Worker shortage forced cleaning companies to take on fewer jobs, so some apartments were not ready for MSU students

STARKVILLE, Miss. (WCBI) – For cleaning companies in a university town like Starkville, the month before students move in is the equivalent of the Christmas season for retailers.

But in 2021, due to the hiring crisis and the pandemic, Worker Bees Cleaning Service owner and CEO Shannon Voges-Haupt says it was one of the worst periods for turning over and cleaning rooms she has seen in 20 years.

“It’s 1000s of apartments that have to be turned over in a very short period of time,” she says.

Because of the sheer number of units and the need to coordinate with maintenance crews, painters and carpet cleaners, Voges-Haupt says plans to clean these apartments are scheduled months ahead of time.

“When you’re doing these turnover cleaning for apartment complexes. You have to commit to it early in the year, like April or May, so that they can plan I mean it’s such a big production.”

Worker Bees cleaned all of the nearly 700 rooms at the Vista, which amounts to about one-third of the jobs they did in 2020.

Voges-Haupt says the ongoing worker shortage forced cleaning companies all over the Golden Triangle to take on fewer assignments.
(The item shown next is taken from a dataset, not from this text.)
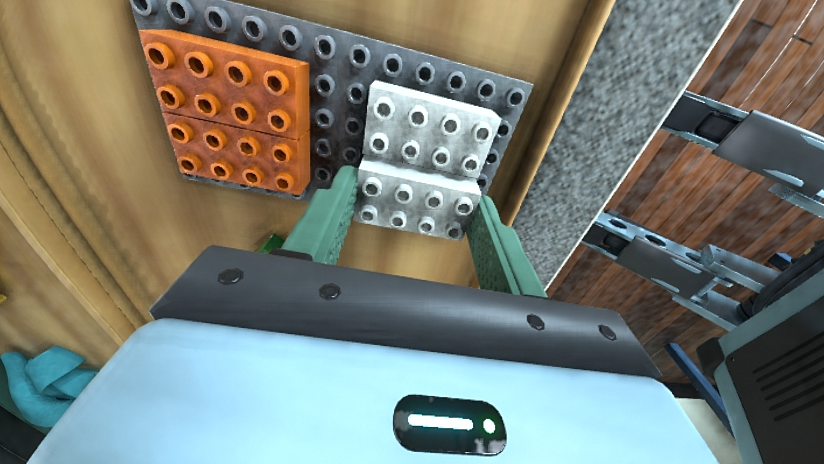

“I wanted to be optimistic that it was going to make a turn for the better, but I couldn’t risk saying yes and then getting to that point and not being able to finish what I committed to,” she says.
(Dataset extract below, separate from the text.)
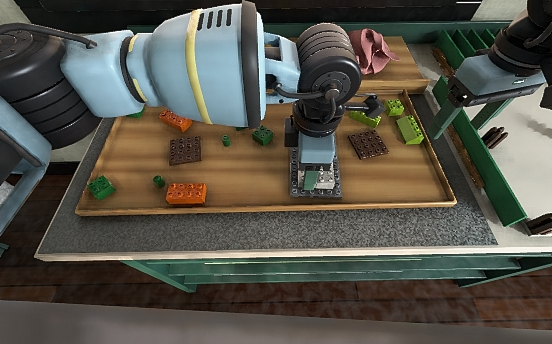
Because of that, Voges-Haupt says multiple apartment complexes did not have some of their rooms ready when students arrived.

“That definitely happened in a number of complexes, especially the larger ones,” she says. “Because those large complexes are so hard to turn over. It’s just so much to do.”

She says she’s even gotten last-second calls for help.

“A couple of the complexes that I said I couldn’t do this year, found themselves in those positions,” Voges-Haupt says. “I said ‘I am sorry and I will do anything I can to help as a pinch hitter or in an emergency if I can.’ And they definitely were calling, but we were so swamped I couldn’t help.”

A resident at a different Starkville apartment, who wished to remain anonymous, told WCBI that their room was not clean when they moved in and about seven or eight other residents had similar problems.